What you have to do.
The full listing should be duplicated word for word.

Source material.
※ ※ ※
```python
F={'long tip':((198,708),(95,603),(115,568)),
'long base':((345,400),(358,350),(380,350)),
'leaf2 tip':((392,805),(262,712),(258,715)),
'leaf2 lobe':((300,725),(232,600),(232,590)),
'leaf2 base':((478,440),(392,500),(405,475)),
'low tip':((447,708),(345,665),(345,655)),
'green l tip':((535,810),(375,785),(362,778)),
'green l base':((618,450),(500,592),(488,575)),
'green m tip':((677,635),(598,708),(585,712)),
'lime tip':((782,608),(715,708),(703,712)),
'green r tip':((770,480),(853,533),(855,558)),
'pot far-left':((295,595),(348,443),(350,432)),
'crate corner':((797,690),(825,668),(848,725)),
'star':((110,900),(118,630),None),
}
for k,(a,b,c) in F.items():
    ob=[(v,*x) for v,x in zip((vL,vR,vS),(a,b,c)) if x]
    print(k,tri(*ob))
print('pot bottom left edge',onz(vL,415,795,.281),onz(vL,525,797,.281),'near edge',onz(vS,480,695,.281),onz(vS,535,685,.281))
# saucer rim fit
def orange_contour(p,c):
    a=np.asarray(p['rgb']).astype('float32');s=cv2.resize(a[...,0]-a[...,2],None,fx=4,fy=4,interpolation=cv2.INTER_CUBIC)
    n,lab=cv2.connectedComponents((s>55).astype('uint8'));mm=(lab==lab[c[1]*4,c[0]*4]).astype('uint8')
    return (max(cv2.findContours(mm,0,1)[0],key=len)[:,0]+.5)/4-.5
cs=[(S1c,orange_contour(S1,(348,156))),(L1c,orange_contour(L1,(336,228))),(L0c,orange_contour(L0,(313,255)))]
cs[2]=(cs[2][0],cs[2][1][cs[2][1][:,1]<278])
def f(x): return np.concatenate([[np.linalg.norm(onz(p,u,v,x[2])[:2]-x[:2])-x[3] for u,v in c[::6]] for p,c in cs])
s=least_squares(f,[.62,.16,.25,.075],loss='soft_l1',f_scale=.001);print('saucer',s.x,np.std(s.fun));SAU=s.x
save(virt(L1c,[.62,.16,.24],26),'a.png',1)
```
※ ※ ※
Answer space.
```python
F={'long tip':((198,708),(95,603),(115,568)),
'long base':((345,400),(358,350),(380,350)),
'leaf2 tip':((392,805),(262,712),(258,715)),
'leaf2 lobe':((300,725),(232,600),(232,590)),
'leaf2 base':((478,440),(392,500),(405,475)),
'low tip':((447,708),(345,665),(345,655)),
'green l tip':((535,810),(375,785),(362,778)),
'green l base':((618,450),(500,592),(488,575)),
'green m tip':((677,635),(598,708),(585,712)),
'lime tip':((782,608),(715,708),(703,712)),
'green r tip':((770,480),(853,533),(855,558)),
'pot far-left':((295,595),(348,443),(350,432)),
'crate corner':((797,690),(825,668),(848,725)),
'star':((110,900),(118,630),None),
}
for k,(a,b,c) in F.items():
    ob=[(v,*x) for v,x in zip((vL,vR,vS),(a,b,c)) if x]
    print(k,tri(*ob))
print('pot bottom left edge',onz(vL,415,795,.281),onz(vL,525,797,.281),'near edge',onz(vS,480,695,.281),onz(vS,535,685,.281))
# saucer rim fit
def orange_contour(p,c):
    a=np.asarray(p['rgb']).astype('float32');s=cv2.resize(a[...,0]-a[...,2],None,fx=4,fy=4,interpolation=cv2.INTER_CUBIC)
    n,lab=cv2.connectedComponents((s>55).astype('uint8'));mm=(lab==lab[c[1]*4,c[0]*4]).astype('uint8')
    return (max(cv2.findContours(mm,0,1)[0],key=len)[:,0]+.5)/4-.5
cs=[(S1c,orange_contour(S1,(348,156))),(L1c,orange_contour(L1,(336,228))),(L0c,orange_contour(L0,(313,255)))]
cs[2]=(cs[2][0],cs[2][1][cs[2][1][:,1]<278])
def f(x): return np.concatenate([[np.linalg.norm(onz(p,u,v,x[2])[:2]-x[:2])-x[3] for u,v in c[::6]] for p,c in cs])
s=least_squares(f,[.62,.16,.25,.075],loss='soft_l1',f_scale=.001);print('saucer',s.x,np.std(s.fun));SAU=s.x
save(virt(L1c,[.62,.16,.24],26),'a.png',1)
```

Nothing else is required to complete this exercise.